Bob was drafted into the US Army and sworn in at Ft. Riley, Kansas on December 2, 1953, his 23rd birthday. After basic training he was assigned to a medical unit at Camp Richmond, Virginia. He said “I learned to properly position a bed pan under a person so you didn’t have to change the sheets right away.” After several weeks of bedpan duty he was transferred up to the research department at Walter Reed Army Medical Center cleaning animal pens, a job he had experience with after being employed at Lemmon Livestock.
Bob took advantage of being close to rodeos on the east coast. “There were a lot of rodeos over the summer put on by a producer named Radie Evans. There was also a promoter over there by the name of Milt Hinkle that put on some big rodeos and of course there was Howard Harris at Cowtown, New Jersey.” Bob won the Maryland State Championship Bareback Riding buckle that summer and was shipped to Okinawa in the Far East that fall.
In Okinawa he served in the Ryukyu Hospital Veterinarian Section as an Animal Technician in the Ft. Buckner Animal Clinic. He met Roger James, Joe Gayette, and Tom Thomas who with the help of the US Army Special Services, put on a series of four rodeos in 1955 with three qualifying rodeos and a finals rodeo. Bob worked three events and announced all the rodeos held at Naha, Okinawa. Bob won the 1955 Okinawa Bareback Riding buckle at the finals. The contestants flew in from all branches of the service from all over the Far East for the rodeos. The Army team won a nice pair of fancy spurs that are still hanging in the Ryukyu Command Army Headquarters with information about the 1955 rodeos held there.

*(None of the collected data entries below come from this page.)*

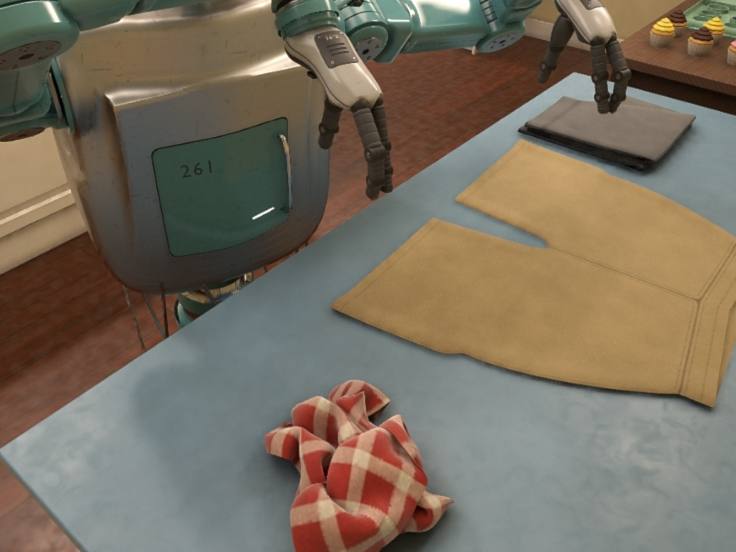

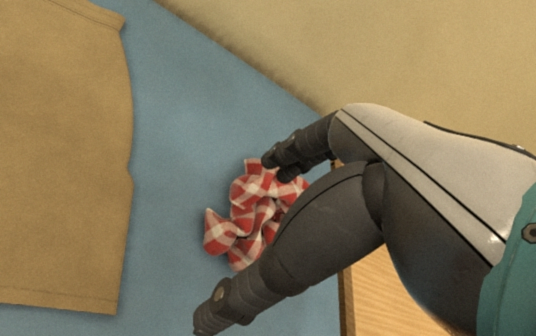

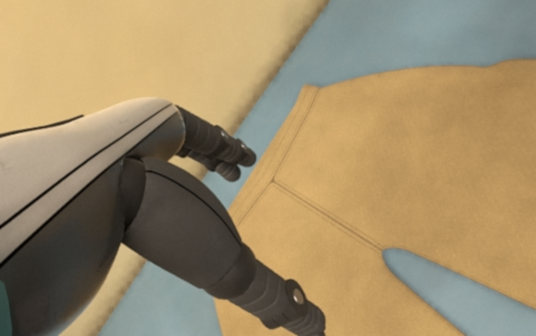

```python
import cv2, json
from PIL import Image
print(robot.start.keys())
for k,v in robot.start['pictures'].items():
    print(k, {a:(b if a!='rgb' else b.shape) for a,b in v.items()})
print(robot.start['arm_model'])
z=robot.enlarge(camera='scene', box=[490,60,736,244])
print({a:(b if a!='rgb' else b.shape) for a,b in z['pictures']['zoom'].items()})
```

When Bob was 6 years old, his dad, Earl, graduated from the American Auction College in Kansas City, Missouri. “I guess from the first time I heard Dad do his auction chant, I wanted to be an auctioneer.” In 1958, Bob and his wife, Winona, bought Home Base Auction in Bowman, North Dakota. At 27 years of age, Bob became the youngest owner/operator of a Livestock Auction Market in the United States. He attended his first National Auctioneers Association Convention in 1957 and went on to serve on their board of directors and as president beginning in 1968. Over the years, Bob served on many other auctioneer boards and received many honors from county fair boards, auctioneer associations and 4-H for his many contributions.

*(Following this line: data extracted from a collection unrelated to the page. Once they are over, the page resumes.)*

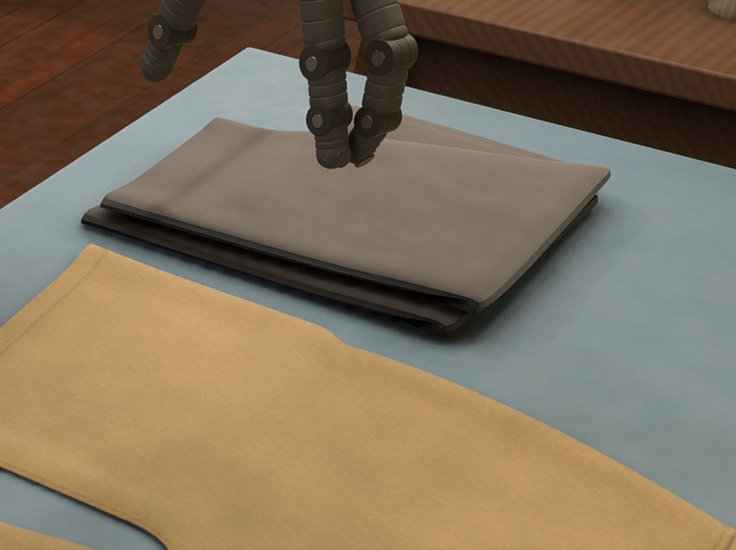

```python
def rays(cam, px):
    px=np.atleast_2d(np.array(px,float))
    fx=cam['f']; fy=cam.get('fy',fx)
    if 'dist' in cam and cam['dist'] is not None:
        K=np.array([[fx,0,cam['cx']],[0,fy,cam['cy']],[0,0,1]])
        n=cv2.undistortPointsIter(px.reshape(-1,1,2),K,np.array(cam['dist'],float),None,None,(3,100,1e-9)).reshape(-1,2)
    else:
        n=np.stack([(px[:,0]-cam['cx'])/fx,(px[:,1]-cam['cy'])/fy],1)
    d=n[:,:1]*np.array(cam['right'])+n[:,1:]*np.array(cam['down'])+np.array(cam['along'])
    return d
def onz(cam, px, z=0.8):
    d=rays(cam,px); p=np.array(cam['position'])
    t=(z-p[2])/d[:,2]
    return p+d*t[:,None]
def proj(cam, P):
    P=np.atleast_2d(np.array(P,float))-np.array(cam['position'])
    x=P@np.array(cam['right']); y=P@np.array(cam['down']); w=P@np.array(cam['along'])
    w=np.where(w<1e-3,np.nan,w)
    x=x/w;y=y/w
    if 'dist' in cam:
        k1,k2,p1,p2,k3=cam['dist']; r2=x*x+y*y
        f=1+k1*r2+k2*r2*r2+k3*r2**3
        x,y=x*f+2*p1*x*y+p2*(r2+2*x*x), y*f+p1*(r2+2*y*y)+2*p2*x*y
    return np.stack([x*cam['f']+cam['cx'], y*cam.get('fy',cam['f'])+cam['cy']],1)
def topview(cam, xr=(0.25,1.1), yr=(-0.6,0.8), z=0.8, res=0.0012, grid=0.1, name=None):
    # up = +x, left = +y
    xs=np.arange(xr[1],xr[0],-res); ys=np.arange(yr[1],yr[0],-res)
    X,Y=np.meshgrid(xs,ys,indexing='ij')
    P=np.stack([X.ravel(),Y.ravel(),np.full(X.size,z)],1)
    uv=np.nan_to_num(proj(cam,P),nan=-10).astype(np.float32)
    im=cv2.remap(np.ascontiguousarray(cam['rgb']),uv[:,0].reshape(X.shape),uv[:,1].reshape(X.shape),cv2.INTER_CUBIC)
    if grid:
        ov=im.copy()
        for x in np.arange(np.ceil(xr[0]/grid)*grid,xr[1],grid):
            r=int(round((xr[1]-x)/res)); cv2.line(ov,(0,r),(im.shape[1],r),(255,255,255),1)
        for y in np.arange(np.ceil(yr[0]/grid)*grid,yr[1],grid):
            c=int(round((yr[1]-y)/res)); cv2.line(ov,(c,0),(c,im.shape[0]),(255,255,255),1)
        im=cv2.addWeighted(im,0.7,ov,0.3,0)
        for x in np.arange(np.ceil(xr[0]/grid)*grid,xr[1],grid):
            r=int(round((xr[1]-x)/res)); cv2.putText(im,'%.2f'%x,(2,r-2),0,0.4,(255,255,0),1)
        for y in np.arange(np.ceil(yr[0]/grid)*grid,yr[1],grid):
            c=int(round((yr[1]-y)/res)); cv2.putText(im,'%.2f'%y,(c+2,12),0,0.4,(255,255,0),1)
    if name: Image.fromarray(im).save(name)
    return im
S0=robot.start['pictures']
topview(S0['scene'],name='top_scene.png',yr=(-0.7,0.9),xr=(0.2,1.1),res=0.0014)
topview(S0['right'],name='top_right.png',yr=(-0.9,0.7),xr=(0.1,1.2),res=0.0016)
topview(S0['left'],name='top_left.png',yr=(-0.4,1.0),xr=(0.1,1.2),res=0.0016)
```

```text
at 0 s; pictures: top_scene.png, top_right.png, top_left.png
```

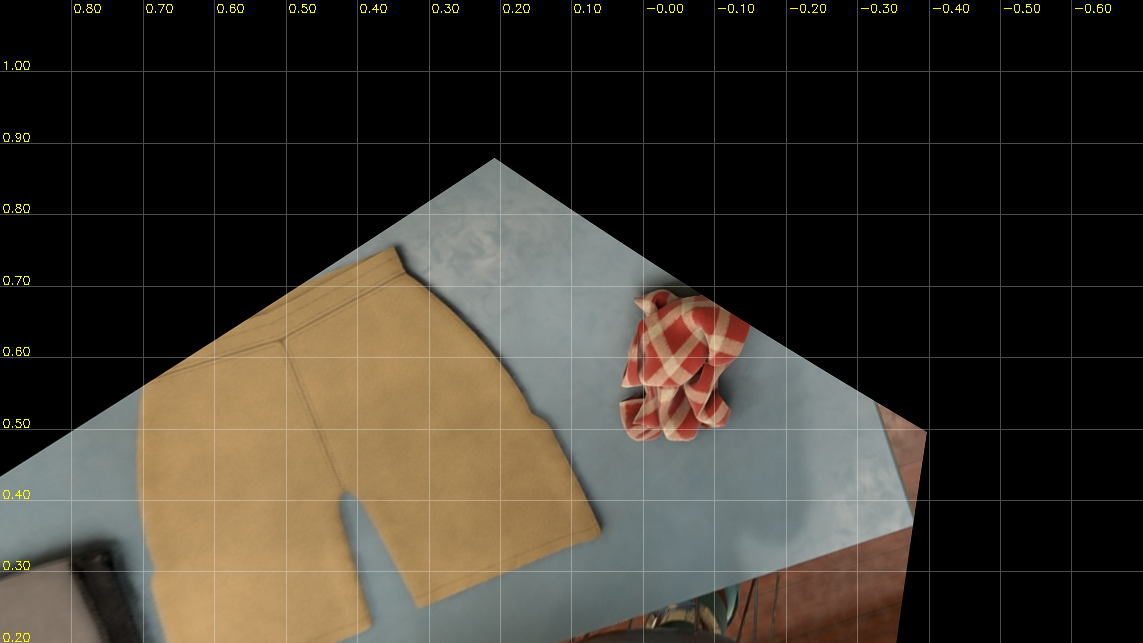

Bob is a member of the Western Writers of America and has written 5 books about his friends in the Lemmon area and rodeoing in Okinawa. His wife, Winona, was active in the auction industry, working alongside Bob in their auction business as head auction clerk and office manager at Home Base Auction and Penfield Auctions and helping edit his books. Winona was called to Heaven in 2015. They raised one son and four daughters: Bert, Patty, Laura, Joan, and Sam.
Bob now lives in Spearfish, South Dakota near his daughters, Laura and Joan, who brought him to the Jackrabbit Stampede in Brookings, South Dakota in April. He continues to be an active SDSU Rodeo supporter.